Uslu film çekimine başlamadan önce çok iyi araştırıyor. Hatta ‘arkadaşlarımızı o ülkeye yolluyoruz, kimseye haksızlık yapmak, yanlış bir algı da yaratmak istemiyoruz.’ Diyor. Çılgın Türk’ün yapmış olduğu muhteşem bir öykü (…) biz bu filmle kamerayı sadece bizim tarafımıza değil onların tarafına da koyduk.” diyor.

FİLMDE ROL ALAN OYUNCULARIN YORUMLARI

Filmin başrol oyuncularından Erkan Kolçak Köstendil: “Bu hikâyeyi bilmiyordum, proje geldiğinde nasıl haberimin olmadığına çok şaşırdım. Senaryoyu okuduğum zaman da çok etkilendim” dedikten sonra ‘…bütün bunları okuduğumda şunu diyebilirim ki bu proje sadece bizi değil filmde rol alan yabancı arkadaşlarımı da etkisi altına aldı. Onları da etkilediğinde evrensel bir şey yapabilme ihtimali çıkıyor ortaya. Bu gerçekten çok heyecan verici.’ Dedi.

Turkish’i Dondurma’da oynamaya nasıl karar verdiğini anlatan Ali Atay ise; “Mustafa Uslu aradı, filmin öyküsünü anlatmaya başladı. Avustralya’da yaşayan iki Türk var, I. Dünya Savaşı sırasında Avustralya da savaşa girmeye karar verince vatanlarına dönmelerine izin verilmeyince orada savaş ilan etmişler, askerlerin buraya gelmesine engel olup onları 56 saat boyunca oyalamışlar dedi. Bu beni çok etkiledi." dedi.

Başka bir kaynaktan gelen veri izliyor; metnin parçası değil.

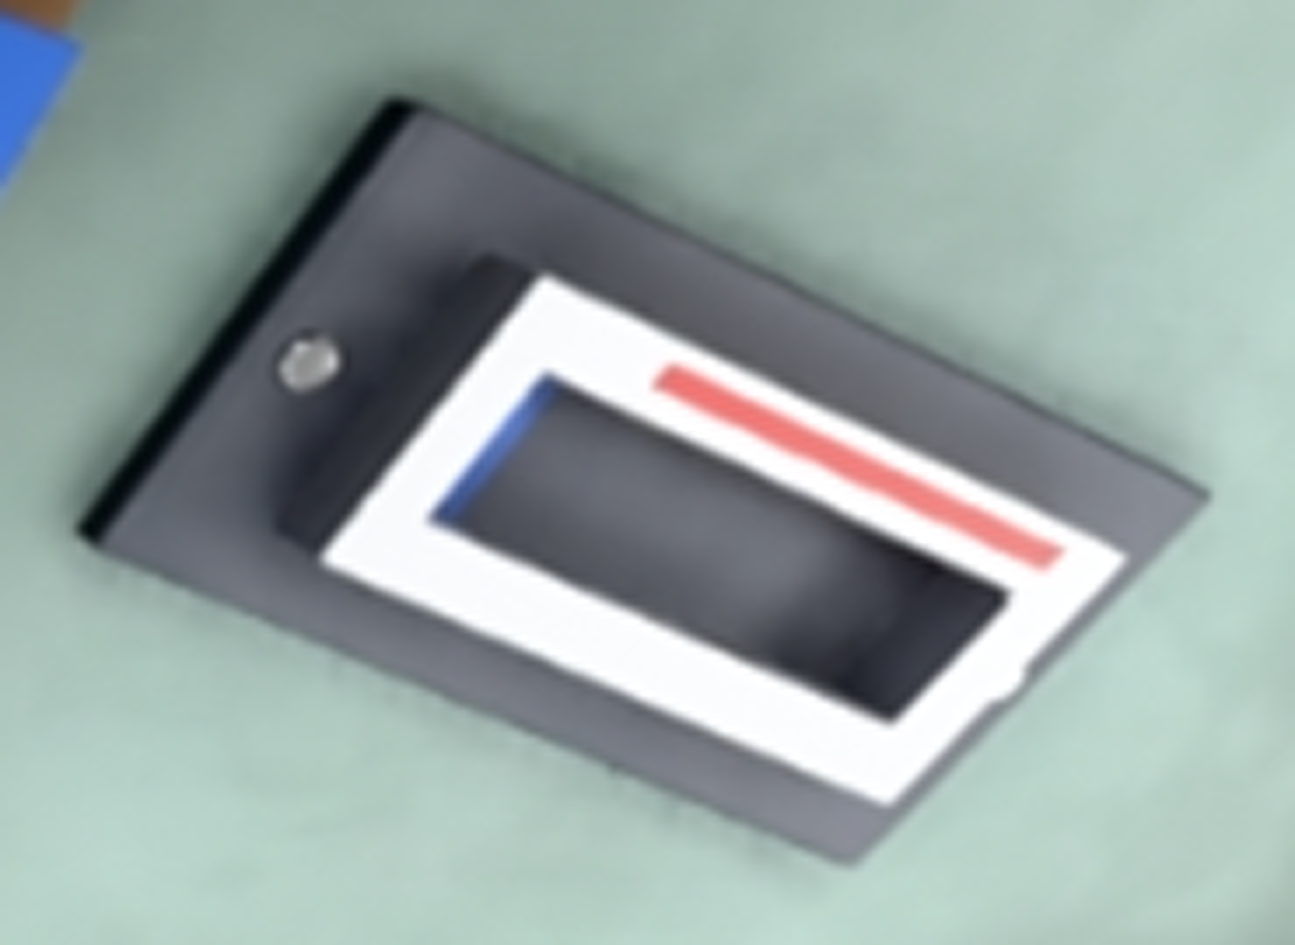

Başrol oyuncularından Şebnem Bozoklu ‘rol aldığım bütün sinema filmlerinde her zaman senaryo benim için önceliklidir. Hikâyeyi seversem oynarım, bunu herkes bilir. Ama Turkish’i Dondurma’da rol almamın çok daha kişisel bir sebebi var. Kısa bir süre önce babamı kaybettim. Bir anda hastalandı. Son gecemizde babama bu filmin hikâyesini anlattım. Senaryosu üzerinde uzun uzun konuştuk. Babam; “Şebnem, biliyorsun işlerine hiç karışmam, hep senin kararındır ama ilk defa sana şunu söyleyeceğim bu filmde oynamanı çok istiyorum evladım. Lütfen benim için oyna” dedi. 20 gün sonra da babamı kaybettik. O yüzden bu filmde oynamamın duygusal da bir sebebi var. İyi ki babamı dinlemişim, iyi ki böyle değerli bir ekibin içinde, oyuncu arkadaşlarımla birlikte yer almışım” der.

Köylüsüyle, şehirlisiyle; kızıyla erkeğiyle; artistiyle, sanatçısıyla biz; topyekûn Türkiye sevdalısı, vatan aşkı Allah ve Peygamber sevgisiyle dopdolu bir milletiz.